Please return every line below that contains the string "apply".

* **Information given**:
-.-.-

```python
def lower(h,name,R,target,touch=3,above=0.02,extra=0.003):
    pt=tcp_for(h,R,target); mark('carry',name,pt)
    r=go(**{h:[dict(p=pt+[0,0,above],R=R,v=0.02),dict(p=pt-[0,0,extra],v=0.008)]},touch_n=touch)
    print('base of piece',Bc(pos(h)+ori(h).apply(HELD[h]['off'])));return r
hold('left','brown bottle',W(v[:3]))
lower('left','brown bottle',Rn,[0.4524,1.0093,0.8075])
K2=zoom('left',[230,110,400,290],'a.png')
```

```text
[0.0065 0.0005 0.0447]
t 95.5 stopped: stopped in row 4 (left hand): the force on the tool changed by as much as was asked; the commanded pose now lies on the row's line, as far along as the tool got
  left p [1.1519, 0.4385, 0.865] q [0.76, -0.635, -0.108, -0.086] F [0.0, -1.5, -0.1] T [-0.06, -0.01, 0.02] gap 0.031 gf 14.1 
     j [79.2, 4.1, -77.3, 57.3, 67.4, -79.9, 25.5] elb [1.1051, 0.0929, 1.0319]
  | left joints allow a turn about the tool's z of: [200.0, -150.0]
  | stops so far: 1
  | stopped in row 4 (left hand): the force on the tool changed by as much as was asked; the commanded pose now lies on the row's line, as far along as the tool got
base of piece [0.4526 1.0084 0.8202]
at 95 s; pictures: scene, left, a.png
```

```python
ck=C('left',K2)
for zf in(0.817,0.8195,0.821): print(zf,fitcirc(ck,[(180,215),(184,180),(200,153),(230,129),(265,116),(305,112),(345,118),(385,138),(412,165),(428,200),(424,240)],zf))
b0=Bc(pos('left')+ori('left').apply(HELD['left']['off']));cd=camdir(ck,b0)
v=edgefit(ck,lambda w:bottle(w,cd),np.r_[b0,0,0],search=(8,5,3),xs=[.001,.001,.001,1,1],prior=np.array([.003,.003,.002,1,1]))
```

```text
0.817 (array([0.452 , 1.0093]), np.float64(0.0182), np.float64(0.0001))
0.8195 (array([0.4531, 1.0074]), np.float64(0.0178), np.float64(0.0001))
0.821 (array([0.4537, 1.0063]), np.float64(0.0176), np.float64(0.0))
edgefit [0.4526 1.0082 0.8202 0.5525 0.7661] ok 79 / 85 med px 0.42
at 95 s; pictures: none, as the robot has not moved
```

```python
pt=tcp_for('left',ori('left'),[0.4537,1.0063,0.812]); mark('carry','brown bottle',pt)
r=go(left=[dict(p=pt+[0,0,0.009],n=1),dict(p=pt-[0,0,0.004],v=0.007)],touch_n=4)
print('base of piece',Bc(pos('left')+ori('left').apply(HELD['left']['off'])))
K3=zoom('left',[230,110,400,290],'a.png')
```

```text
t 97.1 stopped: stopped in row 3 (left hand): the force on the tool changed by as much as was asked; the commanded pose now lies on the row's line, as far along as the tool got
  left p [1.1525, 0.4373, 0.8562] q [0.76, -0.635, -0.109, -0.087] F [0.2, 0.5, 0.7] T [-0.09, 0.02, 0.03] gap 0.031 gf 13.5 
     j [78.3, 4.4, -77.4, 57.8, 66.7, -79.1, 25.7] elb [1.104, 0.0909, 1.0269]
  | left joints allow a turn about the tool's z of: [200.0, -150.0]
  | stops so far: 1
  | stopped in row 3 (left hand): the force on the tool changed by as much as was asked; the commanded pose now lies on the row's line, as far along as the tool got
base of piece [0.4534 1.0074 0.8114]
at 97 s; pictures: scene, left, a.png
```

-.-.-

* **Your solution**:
    print('base of piece',Bc(pos(h)+ori(h).apply(HELD[h]['off'])));return r
b0=Bc(pos('left')+ori('left').apply(HELD['left']['off']));cd=camdir(ck,b0)
print('base of piece',Bc(pos('left')+ori('left').apply(HELD['left']['off'])))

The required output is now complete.